А каков был день наступающий! После разговения нас до утра укладывали спать. Но не спалось. Мы вскоре просыпались, а нас уже встречал радостный колокольный звон. Попасть самому на колокольню и хоть немного позвонить было пределом мечтаний, хотя развлечений и без того было достаточно: карусель, качели, катанье яиц, игра в битки (чье яйцо крепче) и попутно чудеснейший обряд христосования: «Христос воскрес!» «Воистину воскрес!» И ты снова и снова вспоминаешь: да, действительно воскрес. И радость охватывает тебя, и ты с любовью целуешь христосующегося с тобой. Радость продолжалась все три пасхальных дня и растягивалась до следующего воскресения — дня Поминовения.
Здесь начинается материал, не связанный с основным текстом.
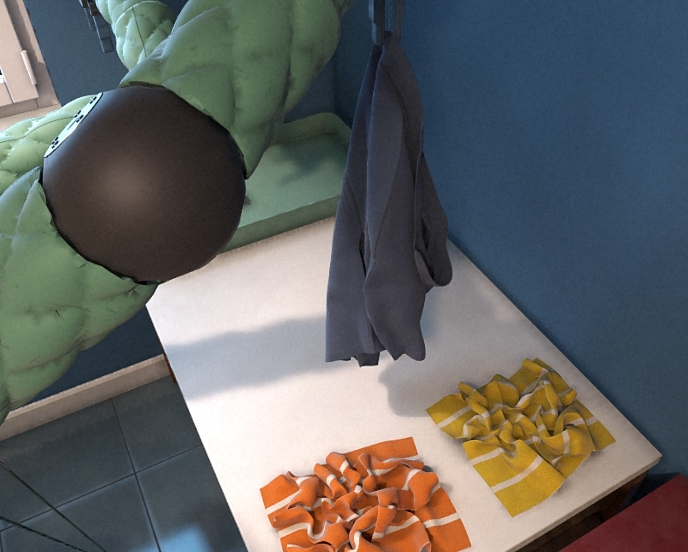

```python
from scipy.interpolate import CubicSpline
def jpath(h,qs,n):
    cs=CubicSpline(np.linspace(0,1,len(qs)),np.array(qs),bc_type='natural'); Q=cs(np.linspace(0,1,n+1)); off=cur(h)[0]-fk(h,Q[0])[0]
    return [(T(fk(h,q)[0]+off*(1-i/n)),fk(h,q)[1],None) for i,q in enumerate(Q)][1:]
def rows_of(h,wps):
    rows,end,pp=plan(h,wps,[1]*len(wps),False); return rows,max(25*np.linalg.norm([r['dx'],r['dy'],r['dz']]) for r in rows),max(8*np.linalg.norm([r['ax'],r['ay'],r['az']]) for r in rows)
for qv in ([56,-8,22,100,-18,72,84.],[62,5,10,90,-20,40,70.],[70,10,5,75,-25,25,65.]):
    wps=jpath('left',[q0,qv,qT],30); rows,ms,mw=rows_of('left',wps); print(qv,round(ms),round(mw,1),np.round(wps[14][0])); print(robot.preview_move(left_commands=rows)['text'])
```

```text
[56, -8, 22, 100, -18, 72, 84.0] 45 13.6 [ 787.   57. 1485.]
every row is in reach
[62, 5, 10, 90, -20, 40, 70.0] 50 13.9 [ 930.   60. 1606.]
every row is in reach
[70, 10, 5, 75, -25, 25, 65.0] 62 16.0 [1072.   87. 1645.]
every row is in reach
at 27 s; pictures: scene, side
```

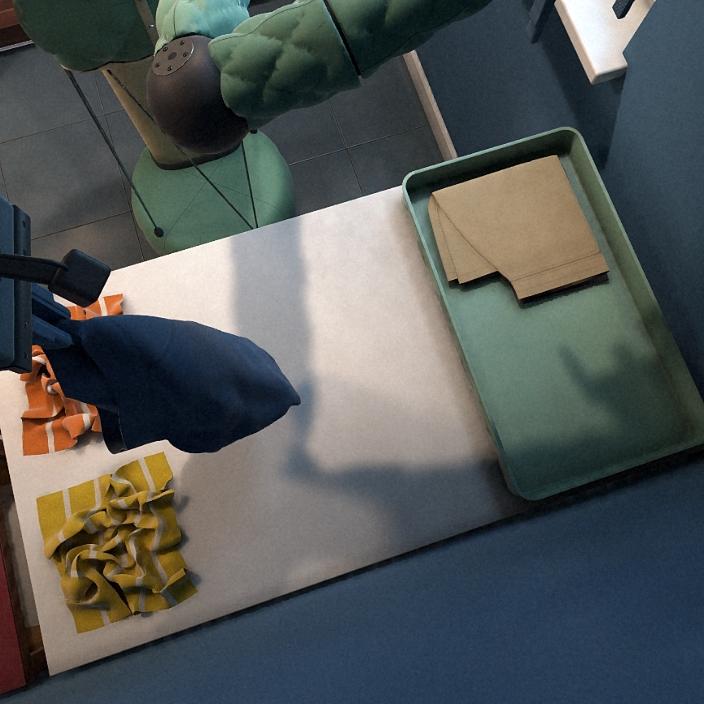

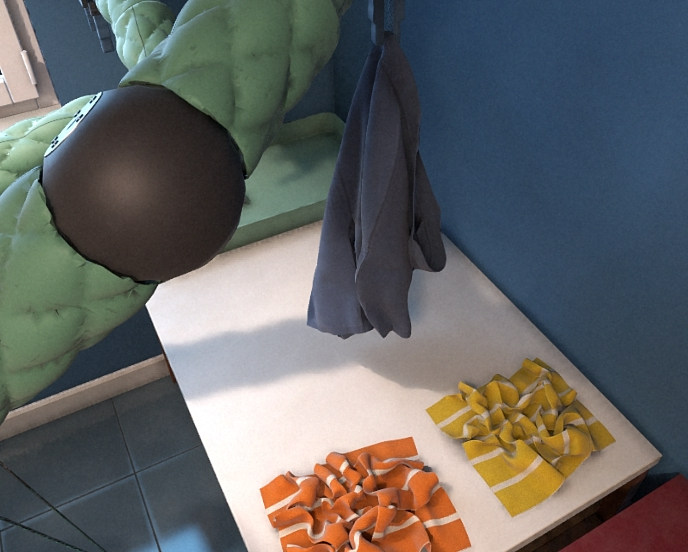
Нет, день Поминовения тоже не был печальным. Ведь мы же знали, что Христос «сущим во гробех живот даровал». И люди старались ничем не омрачить радость. На первый день Пасхи никто не потреблял спиртного. Даже пьянчуга Тимоха ходил трезвый. На второй и третий день пили, но пьяного гомона на улицах не было. И вообще в детстве я на Пасху не видел пьяных в селе. Слегка выпивших — да, пьяных — нет.
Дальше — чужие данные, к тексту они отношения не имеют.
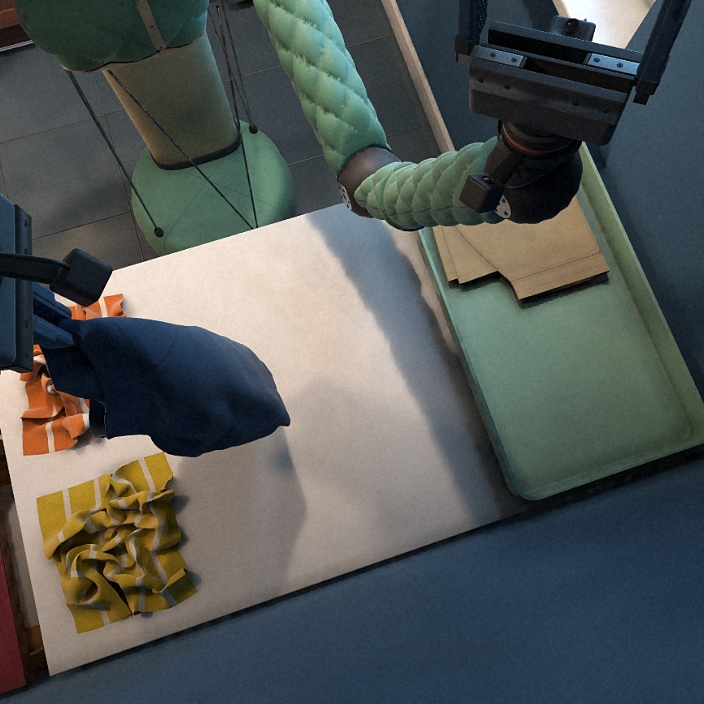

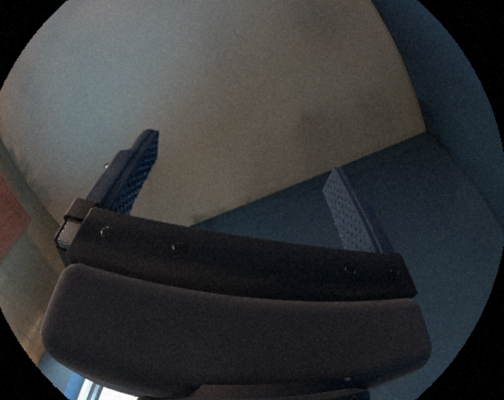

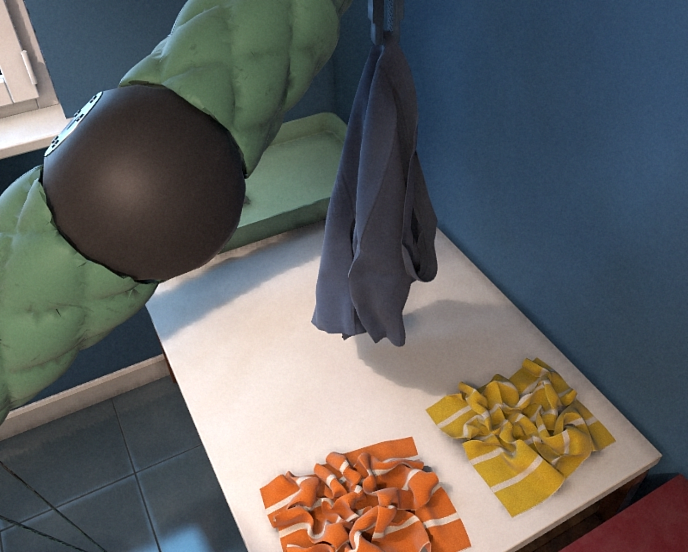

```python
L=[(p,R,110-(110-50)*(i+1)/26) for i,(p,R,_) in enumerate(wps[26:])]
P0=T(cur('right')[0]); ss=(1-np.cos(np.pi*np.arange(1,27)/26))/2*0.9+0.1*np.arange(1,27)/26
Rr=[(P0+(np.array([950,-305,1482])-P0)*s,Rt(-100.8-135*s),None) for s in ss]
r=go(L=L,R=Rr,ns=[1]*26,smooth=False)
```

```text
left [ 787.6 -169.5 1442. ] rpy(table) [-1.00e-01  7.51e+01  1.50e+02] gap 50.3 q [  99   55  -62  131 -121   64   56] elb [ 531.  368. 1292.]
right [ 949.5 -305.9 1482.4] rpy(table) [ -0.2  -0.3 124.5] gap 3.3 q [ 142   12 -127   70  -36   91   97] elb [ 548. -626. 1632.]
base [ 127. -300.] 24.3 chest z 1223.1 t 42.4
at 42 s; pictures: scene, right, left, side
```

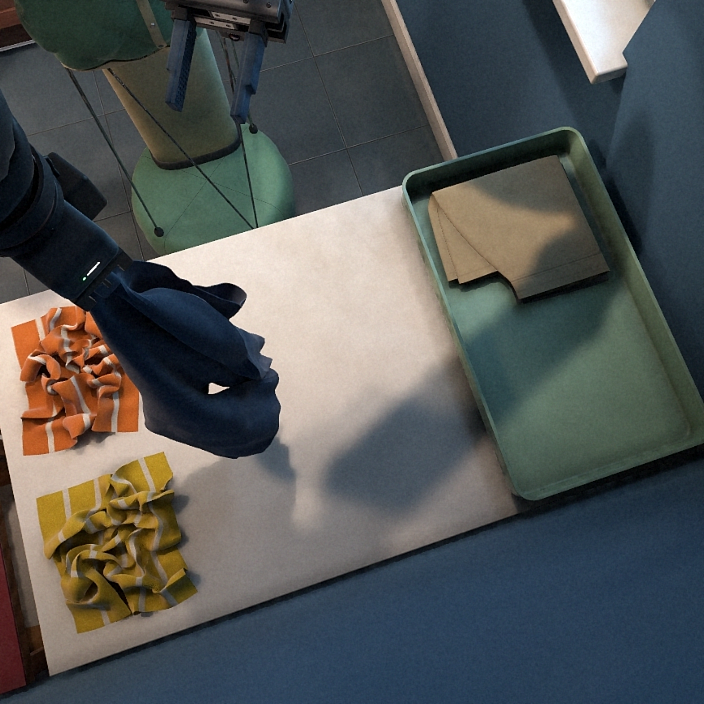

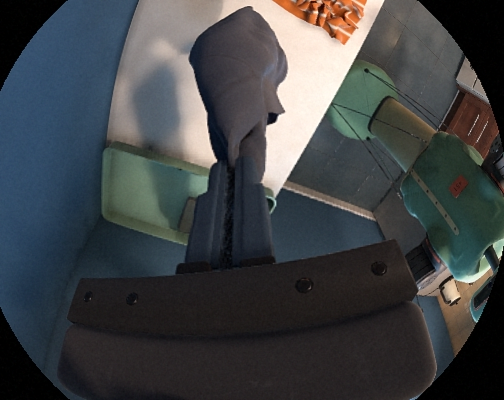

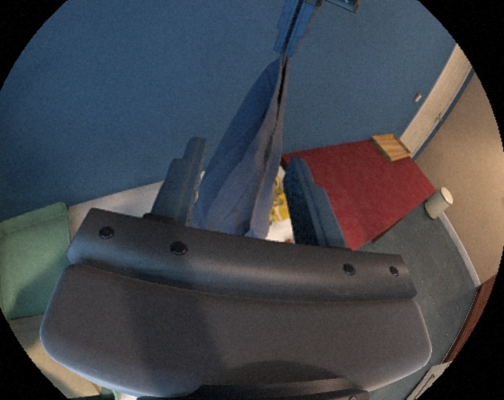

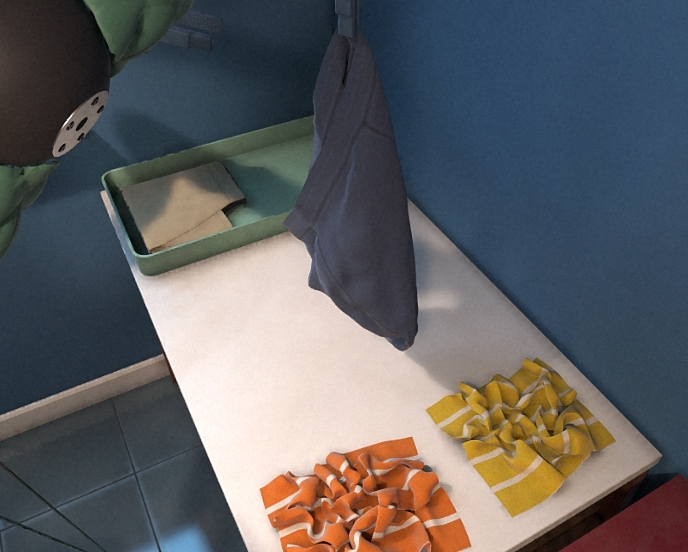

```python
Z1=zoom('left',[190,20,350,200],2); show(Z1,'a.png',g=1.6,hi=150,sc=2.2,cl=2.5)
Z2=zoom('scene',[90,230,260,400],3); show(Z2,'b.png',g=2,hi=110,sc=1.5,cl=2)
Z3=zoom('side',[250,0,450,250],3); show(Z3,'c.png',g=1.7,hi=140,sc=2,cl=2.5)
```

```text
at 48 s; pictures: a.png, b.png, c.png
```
Только одна Пасха прошла для меня с грустью. Это было в 1915 году. Уже пришли первые сообщения о погибших на войне. Уже и мы узнали, что наш отец «пропал без вести». А недалеко от нас женщина — титка Катря — получила «похоронку» на мужа. И вот я увидел титку Катрю среди ожидающих освящения пасхи и куличей. У нее на развернутом платочке стоял маленький куличик из темной муки, мизерная пасочка и пяток яичек. Лицо ее было задумчиво и печально. Рядом стоял плохо одетый бледный мальчик. Эта картина меня так поразила, что я не мог больше стоять здесь. Грудь мою сжала страшная боль, и я в слезах бросился домой. Дома началась истерика. Бабушка, которая из-за болезни в церковь не могла пойти, дозвалась меня к себе и пыталась выяснить, в чем дело. Но я в слезах только иногда вскрикивал, заикаясь: «Титка Катря!» С большим трудом бабушка доискалась причины моей истерики. Она собрала огромный узел всевозможных пасхальных яств — большой кулич, яйца, колбасу, сало — и послала нас с Иваном до титки Катри. После этого я успокоился, но печаль так и не покидала меня во весь этот прекрасный праздник. Людское несчастье задело своим жестоким крылом мое детское сердце, и оно продолжало болеть. Не лазил я на колокольню, не катался на карусели и качелях, не катал яиц и не играл в битки. Рассказ этот не будет полным, если я не расскажу, что уже в пятидесятисемилетнем возрасте, проходя психиатрическую экспертизу в Институте им. Сербского, я привел этот случай для подтверждения того, что бывает, когда человека ведут чувства, а не разум. Но эксперт, Тальце Маргарита Феликсовна, вписала мне это событие как одно из начальных проявлений моего психического заболевания.